You all know who I’m talking about. The friend on Facebook with a line of 10 posts in 20 seconds, the Twitter account who never sleeps and Retweets 50 times/minute and the over-sharer with TMI posts on her page 24/7.
Overposting is defined in the Urban Dictionary as the following:
- When an internet user excessively posts or comments on message boards, classified ad sites, or social media, often times with similar or repetitive content.
- Exceeding a socially acceptable amount of posts, comments, or responses, even if the necessary post limit is not quantifiable.
- Beating a subject to death online.
Are you being tortured by an overposter? What about a company who overposts?
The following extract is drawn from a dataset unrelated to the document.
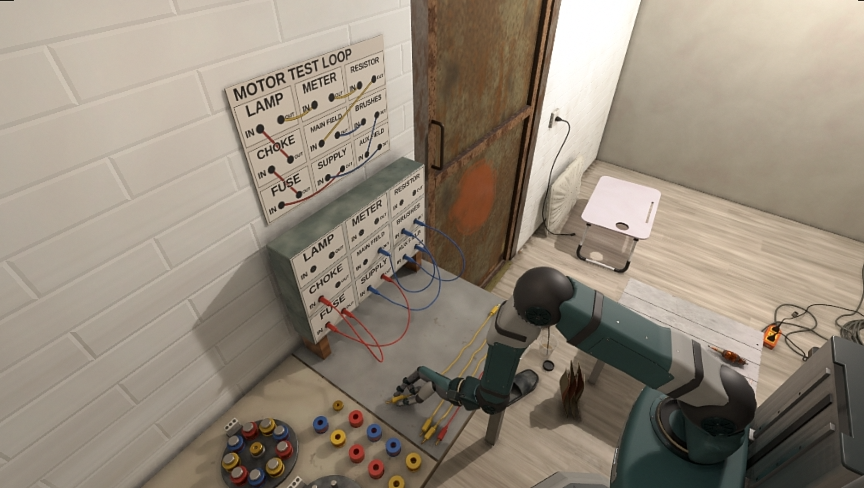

What does this look like and how do we stop it?
Ken Woods wrote a blog about Social Media Etiquette called: Social Media Etiquette Allows No Vaguebooking, Oversharing, Overposting or Duck Faces.
I never even knew there was a term called VagueBooking (It means posting intentionally vague postings for attention and sympathy) let alone Duck Faces (pouty, sexy expression with pooched lips?). His blog talks about individual posters, however, the rules may also be applied to businesses.
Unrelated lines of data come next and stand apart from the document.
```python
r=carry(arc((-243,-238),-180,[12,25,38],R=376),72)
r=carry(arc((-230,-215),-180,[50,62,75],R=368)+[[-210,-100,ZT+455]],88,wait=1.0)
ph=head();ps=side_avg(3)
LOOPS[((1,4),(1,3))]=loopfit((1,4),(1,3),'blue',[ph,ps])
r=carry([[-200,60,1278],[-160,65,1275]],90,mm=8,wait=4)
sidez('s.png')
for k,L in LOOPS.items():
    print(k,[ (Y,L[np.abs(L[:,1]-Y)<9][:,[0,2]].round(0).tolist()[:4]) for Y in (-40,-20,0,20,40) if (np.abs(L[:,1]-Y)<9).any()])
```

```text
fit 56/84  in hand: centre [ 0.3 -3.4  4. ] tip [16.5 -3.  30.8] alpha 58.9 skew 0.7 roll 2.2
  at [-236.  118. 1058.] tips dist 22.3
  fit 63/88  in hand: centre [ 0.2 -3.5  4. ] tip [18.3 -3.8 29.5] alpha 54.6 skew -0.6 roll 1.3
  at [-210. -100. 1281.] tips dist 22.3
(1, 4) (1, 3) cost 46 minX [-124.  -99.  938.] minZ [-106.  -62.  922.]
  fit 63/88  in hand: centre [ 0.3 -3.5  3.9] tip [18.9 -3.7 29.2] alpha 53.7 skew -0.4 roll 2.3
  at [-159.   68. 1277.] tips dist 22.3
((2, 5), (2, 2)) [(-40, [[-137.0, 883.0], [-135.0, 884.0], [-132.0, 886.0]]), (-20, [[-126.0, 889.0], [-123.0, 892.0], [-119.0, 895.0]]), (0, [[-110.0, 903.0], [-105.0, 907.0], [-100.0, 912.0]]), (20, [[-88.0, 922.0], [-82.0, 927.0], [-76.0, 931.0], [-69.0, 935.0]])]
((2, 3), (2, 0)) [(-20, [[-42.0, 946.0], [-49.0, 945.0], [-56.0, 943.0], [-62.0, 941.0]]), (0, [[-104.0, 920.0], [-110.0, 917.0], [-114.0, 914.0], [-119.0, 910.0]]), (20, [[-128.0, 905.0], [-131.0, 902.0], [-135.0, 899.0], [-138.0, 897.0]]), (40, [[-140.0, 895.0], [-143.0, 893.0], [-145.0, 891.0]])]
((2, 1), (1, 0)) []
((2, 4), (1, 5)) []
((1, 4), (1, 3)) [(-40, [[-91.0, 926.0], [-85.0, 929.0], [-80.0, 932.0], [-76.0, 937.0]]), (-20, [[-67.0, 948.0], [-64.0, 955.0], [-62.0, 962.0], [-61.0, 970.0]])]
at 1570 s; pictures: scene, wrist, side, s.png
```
On our Facebook news feeds, Business pages typically know the drill. One or two quality posts per day is all you need to keep your page in front of those who like it. Otherwise, drowning out your audience with 4-5 posts or more/day will tune them out and turn them off. Perhaps you may even lose some likes. And we all know how precious those likes, shares and comments can become!
Besides overposting on Facebook, some Twitter users tend to have a knack for retweeting 30+ tweets in a row. Talk about having to scroll down a few feet to read my favorite tweets. Additionally, how about the bogus Twitter accounts who follow your feed? Blocking and reporting these users seem to somehow be a waste of time.
On all social media accounts, I am a big proponent of organic likes. Buying likes and followers tends to diminish the quality of a small business account as several of these accounts are typically spammy in nature and not really interested in your product or service. I advise my small business clients to grow followers and likes organically until it maxes out. From there, we may discuss some paid advertising options moving forward.
Being aware of the annoyance overposting may cause is the best defense against it. Try to understand the parameters of each social media platform so you can give your business a profile deemed professional and worthy of follows and likes.